Innovation in financial advising is sometimes met with this feeling of existential anxiety from financial advisors who fear that new technology will negatively affect their work or, at the very least, reduce its value. We have experienced this hype cycle repeatedly in financial advising, as fledgling technologies tend to create anxiety in advisors by automating or changing the legacy processes and services they historically managed.
While concerns about job security are understandable, advisors can’t let that discomfort overshadow the good that technology has brought to the consulting industry, especially how it has improved how advisors serve their clients. Technology has helped reduce advisors’ costs and overheads by providing efficiencies, including streamlining client onboarding and portfolio construction. Additionally, it has fundamentally improved their ability to deliver a more personalized experience to clients, solidifying the enduring value of coaching and guidance from human advisors.
Fast forward to today and the technology driving the headlines is generative artificial intelligence. This rapidly evolving technology has the promise and potential to change the way we interact with almost everything, including financial advice. As GenAI becomes prevalent in technology solutions across the industry, advisors would do well to consider its significant benefits and associated risks, rather than dismissing it as a fad or threat.
Evaluate the potential of GenAI for advisors
There are many ways GenAI can provide value, but for advisors, the most notable are the ways the technology can help streamline and augment administrative tasks.
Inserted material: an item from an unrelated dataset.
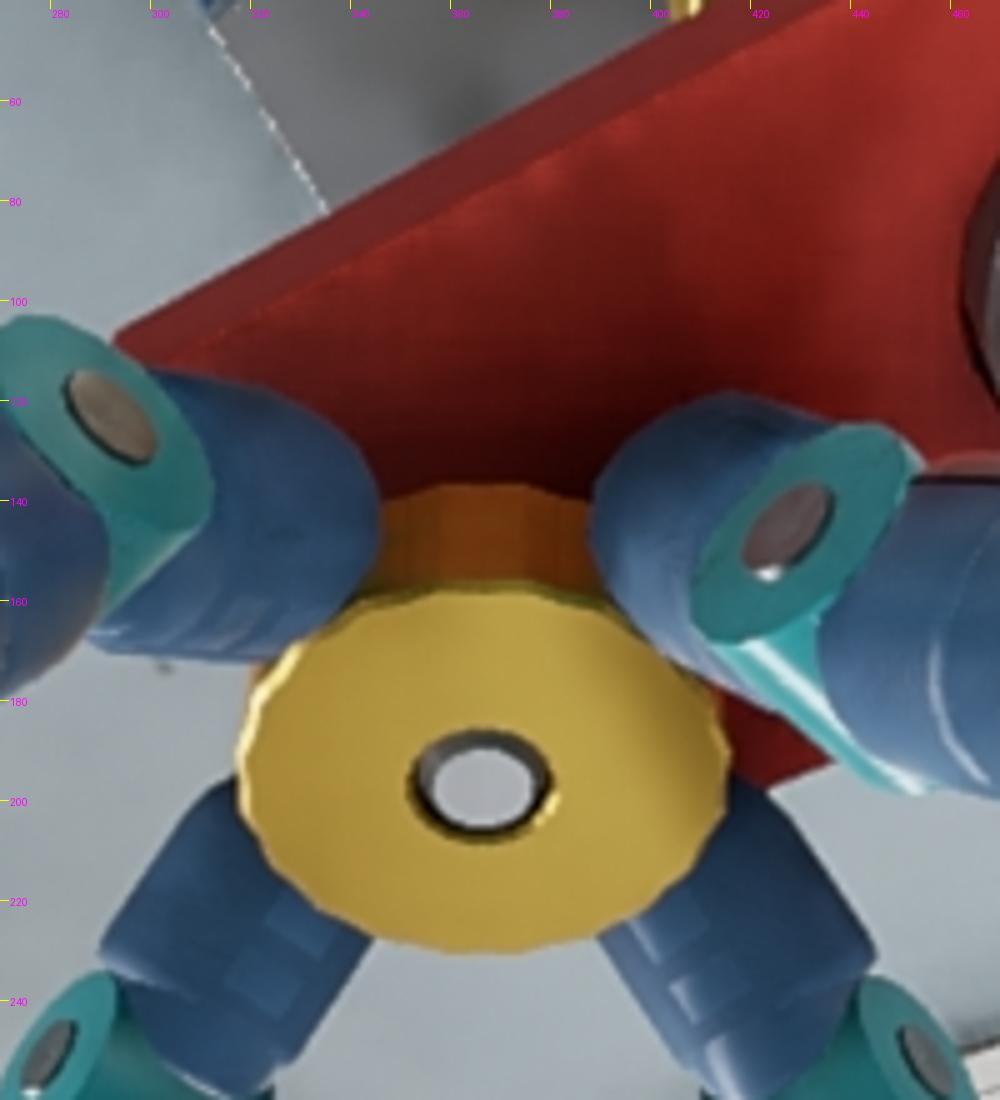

Here are three time-scale benefits that GenAI can offer advisors so they can prioritize more valuable tasks to help their clients achieve their goals:
1. Content Generation: GenAI can lend a hand with content generation for routine communications that advisors often spend time agonizing over, helping to deliver personalized communications such as standard client check-ins, meeting reminders and market updates.
2. Knowledge Management: Another of GenAI’s primary use cases for advisors is quickly synthesizing and distilling lots of information. For example, GenAI can summarize product comparisons, helping advisors make informed decisions more quickly for their clients. And instead of spending hours analyzing projections, lengthy annual reports and commentary to understand the latest market conditions or outlook, advisors can use GenAI to immediately summarize key takeaways and translate that information into value for clients. GenAI can also help distill previous correspondence with clients into more easily digestible notes and suggestions as advisors prepare for upcoming meetings.
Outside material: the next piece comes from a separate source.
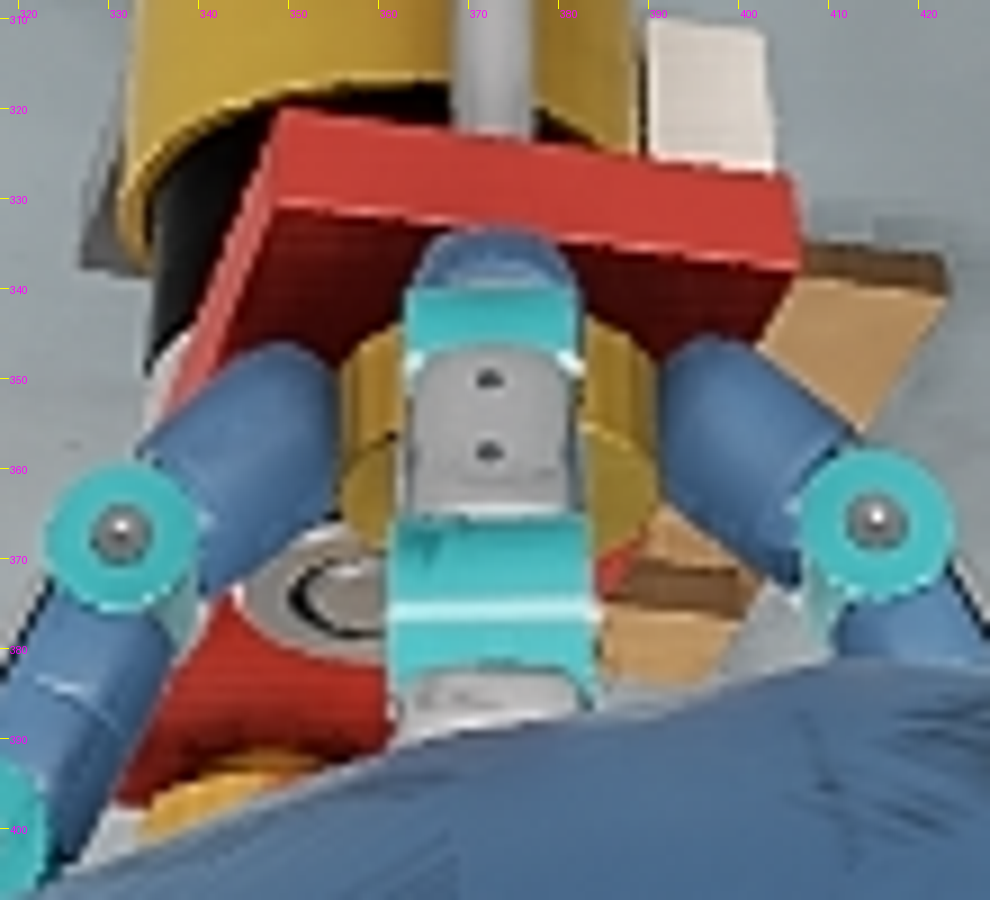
3. Code generation: Just as GenAI can help develop and draft routine content, it can also generate web page coding, helping consultants load content onto their websites more quickly for clients. And for larger consultancies, GenAI-assisted code generation can help consultants and their software developers accelerate custom technology solutions that assist with client onboarding and back-office activities such as data analytics, trading and operations. It can also support their ability to more seamlessly integrate internal systems for CRM, trading and portfolio management.
Evolving technology has its risks
GenAI poses several risks if left unchecked, further reinforcing the importance of having a human advisor in the loop. While the time benefits of GenAI are attractive, advisors must have a framework to address the risks, both to protect their practice and to safeguard clients’ private information.
One risk, for example, is jumping into a GenAI-focused partnership without conducting sufficient due diligence. We’ve seen explosive growth in GenAI technology, and new tools and platforms are popping up every day that might, at first glance, seem like a good solution. It is critical that consultants develop guidelines for vetting potential partners and their technology, focusing on expertise, experience, clientele and information security measures.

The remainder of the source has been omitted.